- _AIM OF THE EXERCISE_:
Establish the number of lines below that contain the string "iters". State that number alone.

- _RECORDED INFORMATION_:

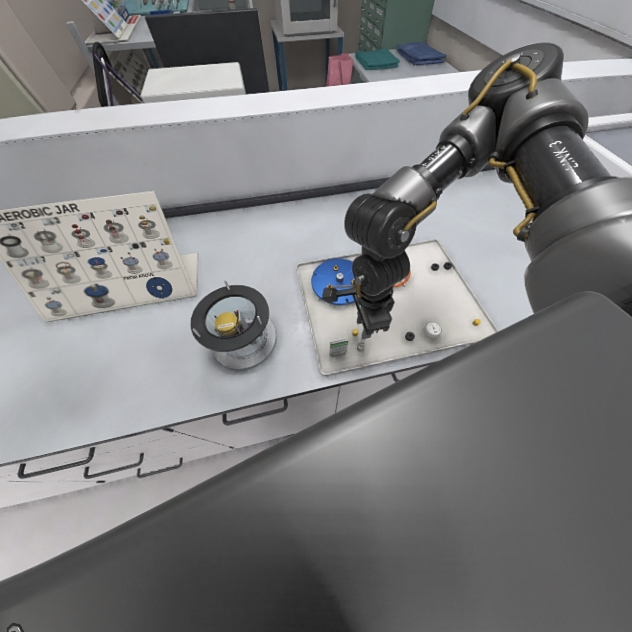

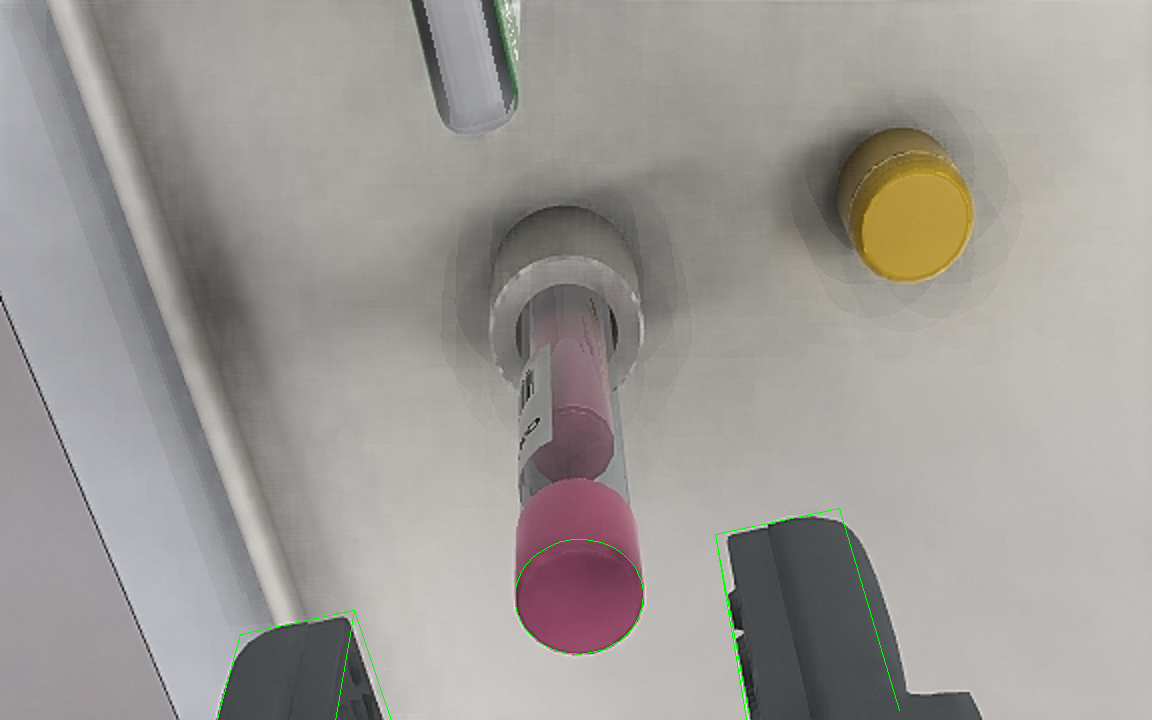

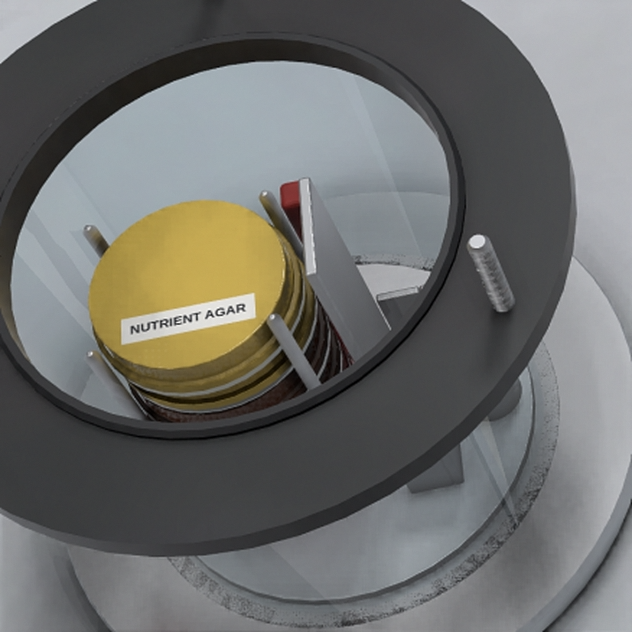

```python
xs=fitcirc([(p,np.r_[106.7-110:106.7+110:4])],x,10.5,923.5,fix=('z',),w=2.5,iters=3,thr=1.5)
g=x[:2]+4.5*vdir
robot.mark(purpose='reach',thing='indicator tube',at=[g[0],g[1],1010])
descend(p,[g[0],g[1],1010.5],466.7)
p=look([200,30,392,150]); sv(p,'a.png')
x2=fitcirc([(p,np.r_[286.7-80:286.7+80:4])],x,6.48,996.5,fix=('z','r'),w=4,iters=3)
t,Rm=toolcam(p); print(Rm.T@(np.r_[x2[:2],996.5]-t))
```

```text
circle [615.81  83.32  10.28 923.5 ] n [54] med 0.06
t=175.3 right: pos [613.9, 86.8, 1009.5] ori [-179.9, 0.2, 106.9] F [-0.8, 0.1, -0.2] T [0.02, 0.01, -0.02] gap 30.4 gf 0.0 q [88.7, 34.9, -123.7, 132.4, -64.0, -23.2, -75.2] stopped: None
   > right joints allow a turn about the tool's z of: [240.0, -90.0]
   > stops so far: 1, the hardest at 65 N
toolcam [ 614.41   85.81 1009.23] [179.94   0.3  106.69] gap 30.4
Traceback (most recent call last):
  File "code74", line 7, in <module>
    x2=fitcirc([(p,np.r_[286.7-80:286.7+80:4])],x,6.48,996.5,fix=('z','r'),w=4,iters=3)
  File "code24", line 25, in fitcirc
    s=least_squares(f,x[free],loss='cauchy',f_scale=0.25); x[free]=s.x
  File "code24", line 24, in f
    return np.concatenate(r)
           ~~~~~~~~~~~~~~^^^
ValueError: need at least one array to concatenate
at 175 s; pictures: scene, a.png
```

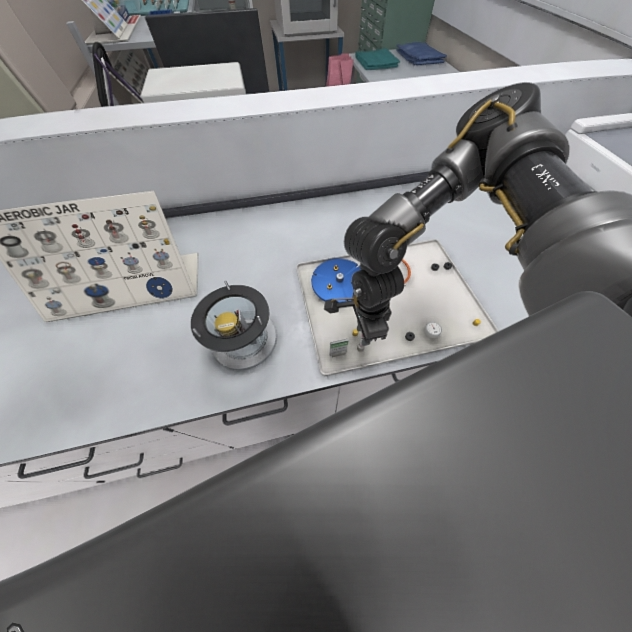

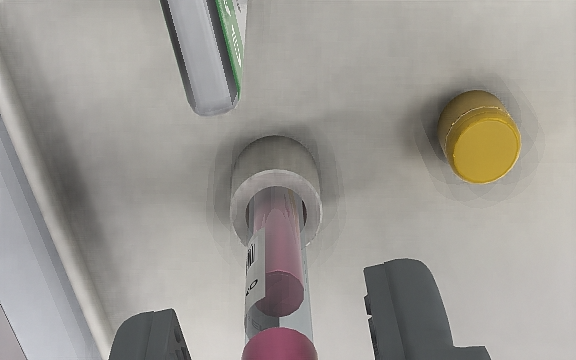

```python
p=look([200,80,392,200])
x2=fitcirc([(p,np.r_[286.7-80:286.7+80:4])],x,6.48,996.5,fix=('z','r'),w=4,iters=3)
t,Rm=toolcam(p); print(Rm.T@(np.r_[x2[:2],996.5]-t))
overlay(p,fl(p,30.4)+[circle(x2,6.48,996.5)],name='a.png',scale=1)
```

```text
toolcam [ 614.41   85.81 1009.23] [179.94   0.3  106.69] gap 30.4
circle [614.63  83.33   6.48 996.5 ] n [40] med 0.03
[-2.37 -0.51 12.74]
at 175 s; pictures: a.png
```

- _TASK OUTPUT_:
4